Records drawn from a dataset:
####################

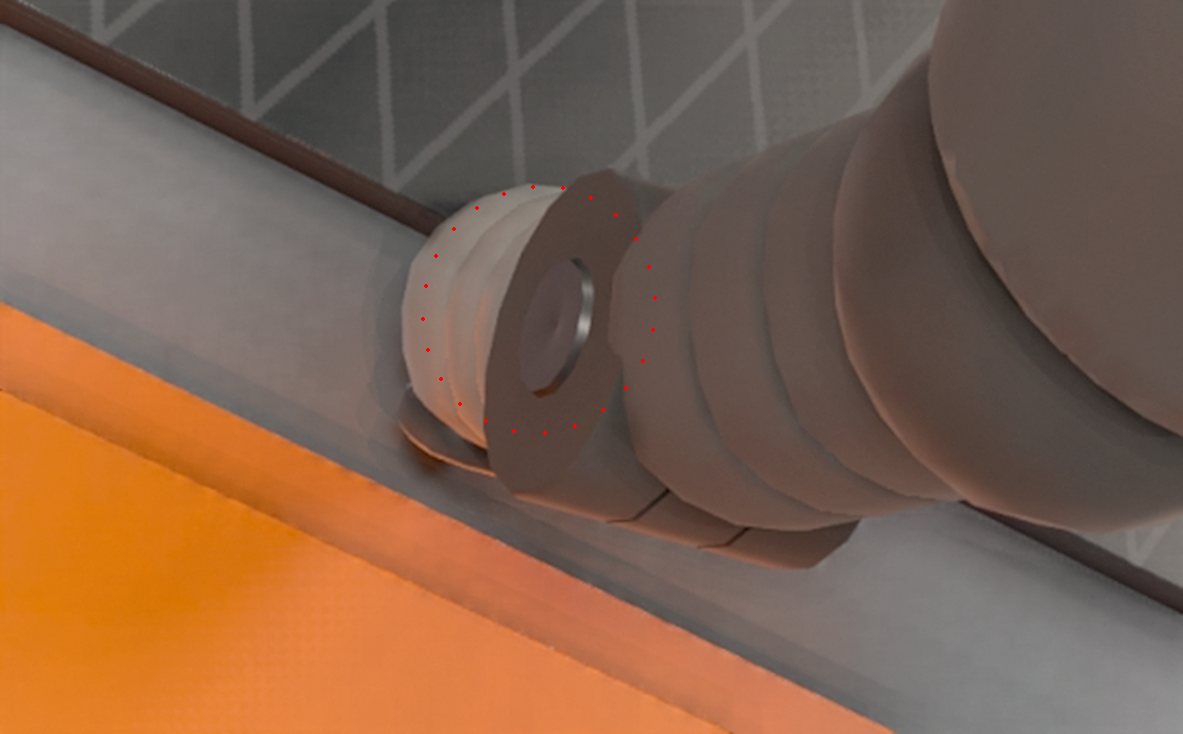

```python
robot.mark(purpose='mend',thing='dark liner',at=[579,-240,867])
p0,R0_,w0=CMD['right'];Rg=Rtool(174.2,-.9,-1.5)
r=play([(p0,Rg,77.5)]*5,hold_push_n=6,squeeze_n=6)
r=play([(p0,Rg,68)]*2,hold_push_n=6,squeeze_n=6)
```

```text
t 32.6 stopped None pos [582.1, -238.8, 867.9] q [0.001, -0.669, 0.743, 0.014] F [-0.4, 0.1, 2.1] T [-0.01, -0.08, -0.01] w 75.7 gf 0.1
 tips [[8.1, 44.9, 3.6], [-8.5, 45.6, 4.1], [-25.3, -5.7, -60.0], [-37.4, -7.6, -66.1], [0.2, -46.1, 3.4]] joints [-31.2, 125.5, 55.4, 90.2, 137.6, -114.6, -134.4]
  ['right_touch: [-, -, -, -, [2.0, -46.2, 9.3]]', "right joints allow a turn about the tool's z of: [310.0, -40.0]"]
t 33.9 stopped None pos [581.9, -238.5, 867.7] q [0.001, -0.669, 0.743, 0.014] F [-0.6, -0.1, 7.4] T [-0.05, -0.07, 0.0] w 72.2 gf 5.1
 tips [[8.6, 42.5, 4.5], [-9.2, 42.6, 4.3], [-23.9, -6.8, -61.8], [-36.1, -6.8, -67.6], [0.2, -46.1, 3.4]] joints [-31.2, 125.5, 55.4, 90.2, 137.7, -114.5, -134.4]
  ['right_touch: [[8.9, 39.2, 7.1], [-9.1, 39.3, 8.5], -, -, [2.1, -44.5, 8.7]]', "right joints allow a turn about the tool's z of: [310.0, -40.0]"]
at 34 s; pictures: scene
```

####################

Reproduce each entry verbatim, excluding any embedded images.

```python
robot.mark(purpose='mend',thing='dark liner',at=[579,-240,867])
p0,R0_,w0=CMD['right'];Rg=Rtool(174.2,-.9,-1.5)
r=play([(p0,Rg,77.5)]*5,hold_push_n=6,squeeze_n=6)
r=play([(p0,Rg,68)]*2,hold_push_n=6,squeeze_n=6)
```

```text
t 32.6 stopped None pos [582.1, -238.8, 867.9] q [0.001, -0.669, 0.743, 0.014] F [-0.4, 0.1, 2.1] T [-0.01, -0.08, -0.01] w 75.7 gf 0.1
 tips [[8.1, 44.9, 3.6], [-8.5, 45.6, 4.1], [-25.3, -5.7, -60.0], [-37.4, -7.6, -66.1], [0.2, -46.1, 3.4]] joints [-31.2, 125.5, 55.4, 90.2, 137.6, -114.6, -134.4]
  ['right_touch: [-, -, -, -, [2.0, -46.2, 9.3]]', "right joints allow a turn about the tool's z of: [310.0, -40.0]"]
t 33.9 stopped None pos [581.9, -238.5, 867.7] q [0.001, -0.669, 0.743, 0.014] F [-0.6, -0.1, 7.4] T [-0.05, -0.07, 0.0] w 72.2 gf 5.1
 tips [[8.6, 42.5, 4.5], [-9.2, 42.6, 4.3], [-23.9, -6.8, -61.8], [-36.1, -6.8, -67.6], [0.2, -46.1, 3.4]] joints [-31.2, 125.5, 55.4, 90.2, 137.7, -114.5, -134.4]
  ['right_touch: [[8.9, 39.2, 7.1], [-9.1, 39.3, 8.5], -, -, [2.1, -44.5, 8.7]]', "right joints allow a turn about the tool's z of: [310.0, -40.0]"]
at 34 s; pictures: scene
```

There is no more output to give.